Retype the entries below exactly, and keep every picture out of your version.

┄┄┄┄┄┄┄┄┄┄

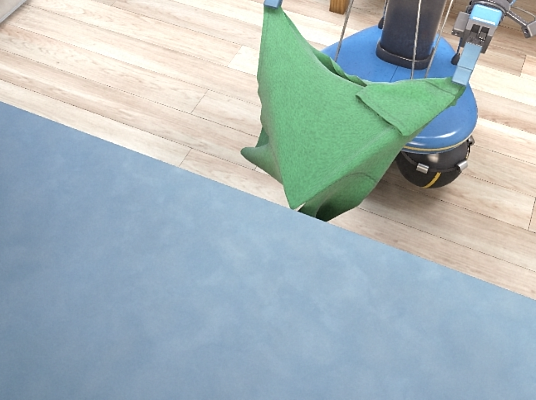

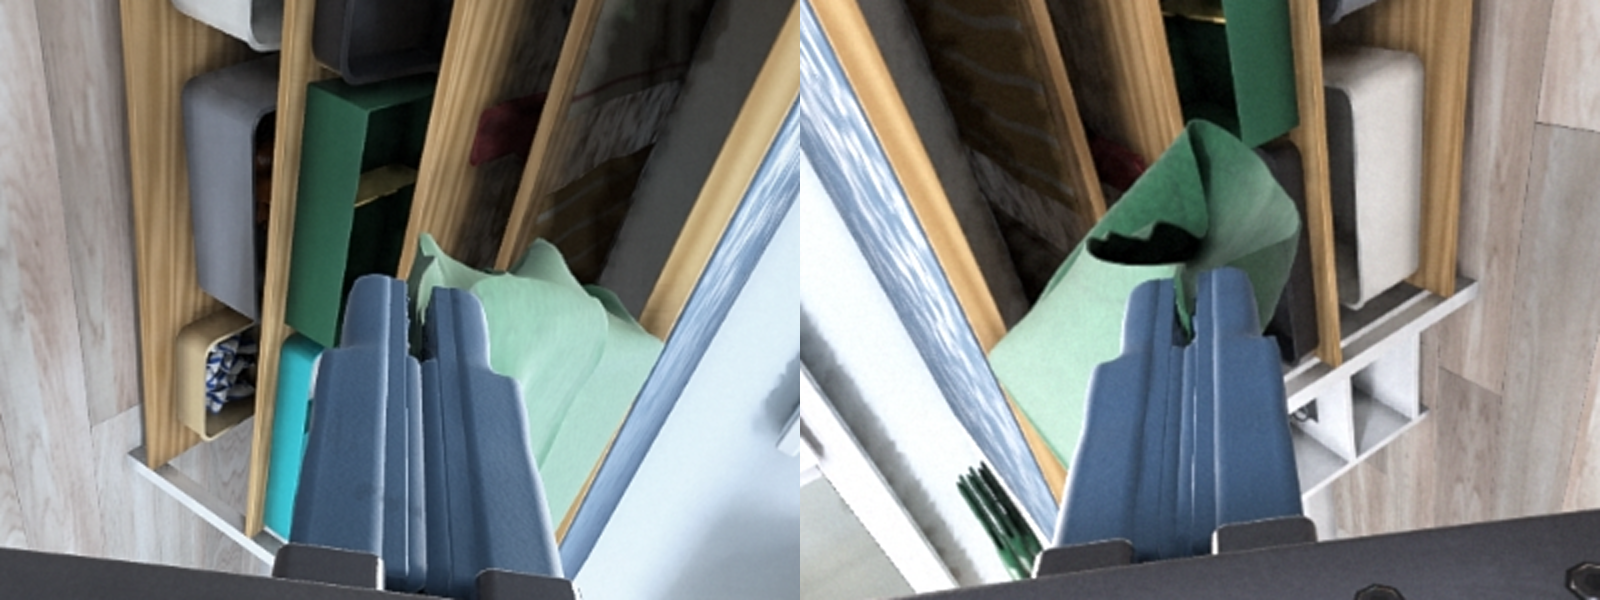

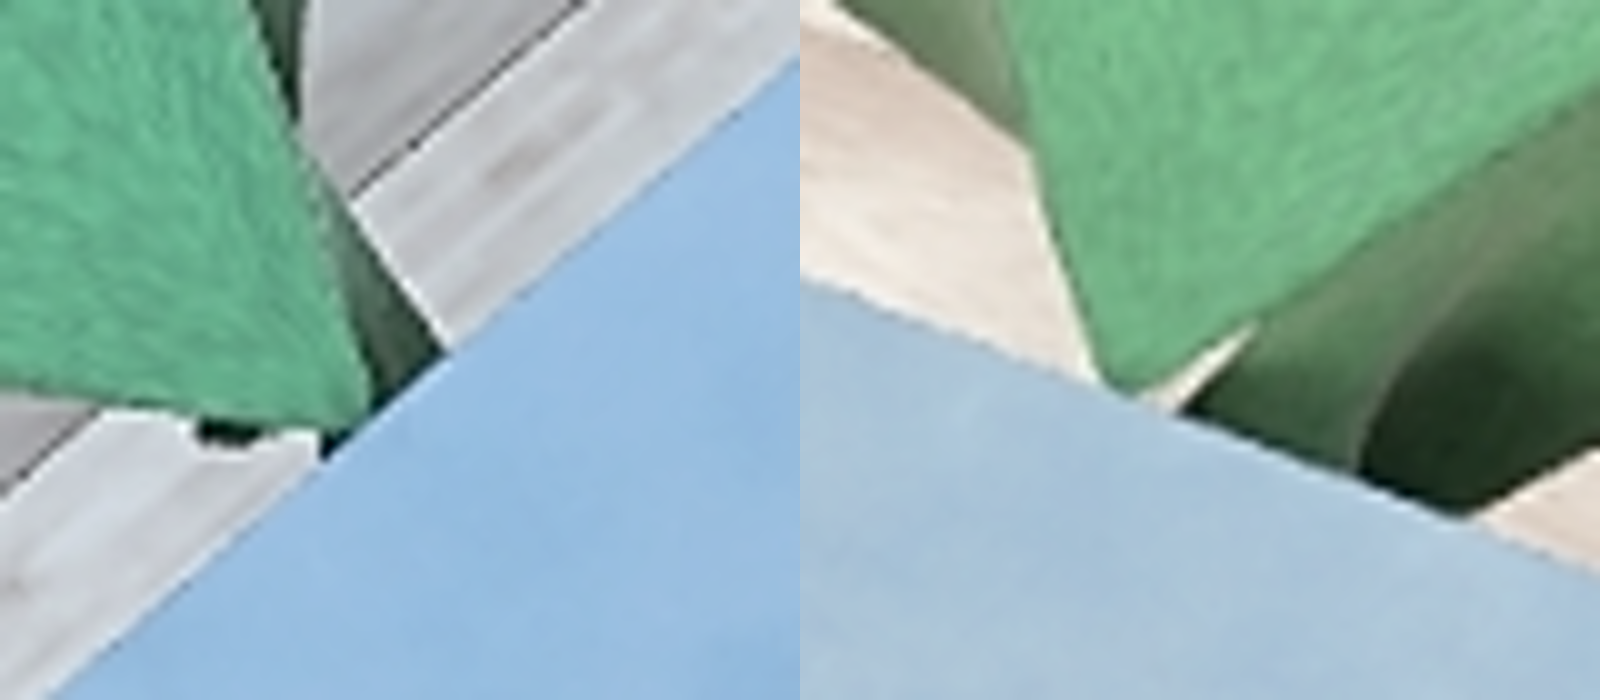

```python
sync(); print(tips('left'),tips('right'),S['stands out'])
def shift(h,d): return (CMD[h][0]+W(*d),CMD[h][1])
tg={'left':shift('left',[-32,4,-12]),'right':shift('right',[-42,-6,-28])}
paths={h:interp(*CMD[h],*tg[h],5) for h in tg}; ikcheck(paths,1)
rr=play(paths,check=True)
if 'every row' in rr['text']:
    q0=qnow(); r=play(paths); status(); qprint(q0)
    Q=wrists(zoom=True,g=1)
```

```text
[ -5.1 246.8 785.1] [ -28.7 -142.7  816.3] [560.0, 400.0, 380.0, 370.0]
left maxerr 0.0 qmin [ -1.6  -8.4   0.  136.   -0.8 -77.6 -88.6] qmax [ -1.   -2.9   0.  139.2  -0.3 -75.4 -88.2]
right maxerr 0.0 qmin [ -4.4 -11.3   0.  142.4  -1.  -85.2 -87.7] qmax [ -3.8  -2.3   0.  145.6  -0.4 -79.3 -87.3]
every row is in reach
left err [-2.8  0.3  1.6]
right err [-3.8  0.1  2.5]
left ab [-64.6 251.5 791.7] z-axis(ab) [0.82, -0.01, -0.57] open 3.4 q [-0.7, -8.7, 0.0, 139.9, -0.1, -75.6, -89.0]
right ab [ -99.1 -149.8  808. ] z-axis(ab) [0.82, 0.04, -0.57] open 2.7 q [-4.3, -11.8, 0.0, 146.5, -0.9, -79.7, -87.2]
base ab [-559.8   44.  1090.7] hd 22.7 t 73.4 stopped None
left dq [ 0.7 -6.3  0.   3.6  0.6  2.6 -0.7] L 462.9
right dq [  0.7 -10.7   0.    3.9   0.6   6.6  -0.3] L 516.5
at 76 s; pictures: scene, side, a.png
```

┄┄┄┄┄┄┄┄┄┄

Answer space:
```python
sync(); print(tips('left'),tips('right'),S['stands out'])
def shift(h,d): return (CMD[h][0]+W(*d),CMD[h][1])
tg={'left':shift('left',[-32,4,-12]),'right':shift('right',[-42,-6,-28])}
paths={h:interp(*CMD[h],*tg[h],5) for h in tg}; ikcheck(paths,1)
rr=play(paths,check=True)
if 'every row' in rr['text']:
    q0=qnow(); r=play(paths); status(); qprint(q0)
    Q=wrists(zoom=True,g=1)
```

```text
[ -5.1 246.8 785.1] [ -28.7 -142.7  816.3] [560.0, 400.0, 380.0, 370.0]
left maxerr 0.0 qmin [ -1.6  -8.4   0.  136.   -0.8 -77.6 -88.6] qmax [ -1.   -2.9   0.  139.2  -0.3 -75.4 -88.2]
right maxerr 0.0 qmin [ -4.4 -11.3   0.  142.4  -1.  -85.2 -87.7] qmax [ -3.8  -2.3   0.  145.6  -0.4 -79.3 -87.3]
every row is in reach
left err [-2.8  0.3  1.6]
right err [-3.8  0.1  2.5]
left ab [-64.6 251.5 791.7] z-axis(ab) [0.82, -0.01, -0.57] open 3.4 q [-0.7, -8.7, 0.0, 139.9, -0.1, -75.6, -89.0]
right ab [ -99.1 -149.8  808. ] z-axis(ab) [0.82, 0.04, -0.57] open 2.7 q [-4.3, -11.8, 0.0, 146.5, -0.9, -79.7, -87.2]
base ab [-559.8   44.  1090.7] hd 22.7 t 73.4 stopped None
left dq [ 0.7 -6.3  0.   3.6  0.6  2.6 -0.7] L 462.9
right dq [  0.7 -10.7   0.    3.9   0.6   6.6  -0.3] L 516.5
at 76 s; pictures: scene, side, a.png
```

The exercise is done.